The stock market enters unprofitable areas

29-Oct-2020 Intellasia | Dau tu Chung khoan | 6:02 AM Print This Post

While stocks were maintaining their momentum, profit opportunities were becoming increasingly difficult.

The rate of increase after T+3 (the settlement dates of security transactions occurred on a transaction date plus three days) was below 50%

Since September, the market liquidity had increased by over 30 percent compared to the average at the beginning of the year. The continuous cash flow had helped the market grow very well in the past period. In the last session of the week, the VN Index surpassed 960 points and recorded over 11%.

However, in each stock, the number of red colours was taking up a high proportion. As in the session on October 23, on the Hochiminh Stock Exchange (HOSE), there were 160 shares decreased. The market’s uptrend was kept pace by some pillars.

Notable data was provided by Hoang Thach Lan, Individual Customer Investment Advisory director, Viet Dragon Securities Company (VDSC).

Accordingly, VDSC statistics in the past one trading week on the number of stocks increasing/decreasing after T+3, T+4 and T+5 showed that the rate of increase was below 50%. When the investor bought new stock, the probability of profit after T+3 was less than 50%.

Of course, some industries could gain a 50 percent higher profit, for example, banking, telecommunications, iron and steel. In contrast, for some industries such as food, petroleum distribution, oil and gas, aviation, the profitability was below 50%.

In fact, after a long rally, the market had turned to a period of strong differentiation due to the announcement of Q3 business results, leading to individual waves of each enterprise.

Not to mention, the market was also affected in portfolio reviews and derivative contract closing sessions. Profit-taking selling pressure had increased significantly on a large scale. Even some stocks witnessed an intense correction, such as DBC, CTD, and so on.

Nguyen Hong Khanh, director of Analysis, Vietnam International Securities Company, said that blue-chip stocks, especially banking stocks, would also have a slightly distorted impact on the index.

However, according to Khanh, this should be seen as a positive aspect because the market was still trading well and growing in general.

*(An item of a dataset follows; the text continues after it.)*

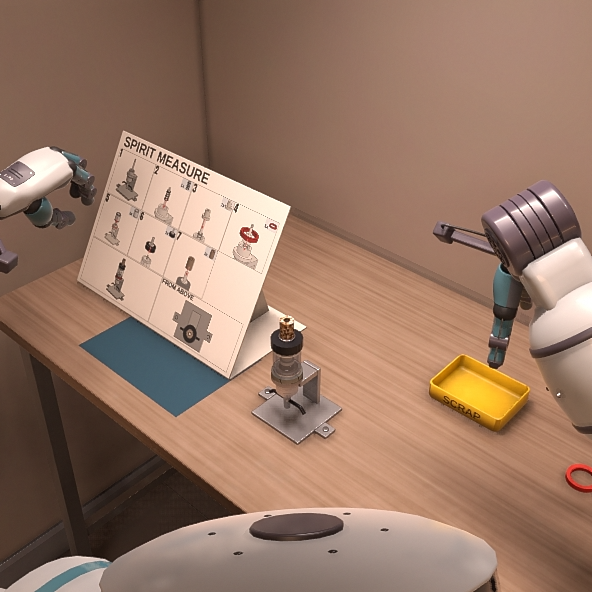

One factor supporting the current market was that other investment channels such as real estate, gold, and forex were slowing down, and cash flow might continue to pour into stocks.

Cash flow divergence

Explaining why the cash flow tended to be attracted to large-cap stocks, Dinh Quang Hinh, Head of Market Strategy, Analysis Division, VNDirect Securities Company, said that the market’s increasing momentum in August and September was relatively wide, spread to most stock groups and levelled off in a recent month.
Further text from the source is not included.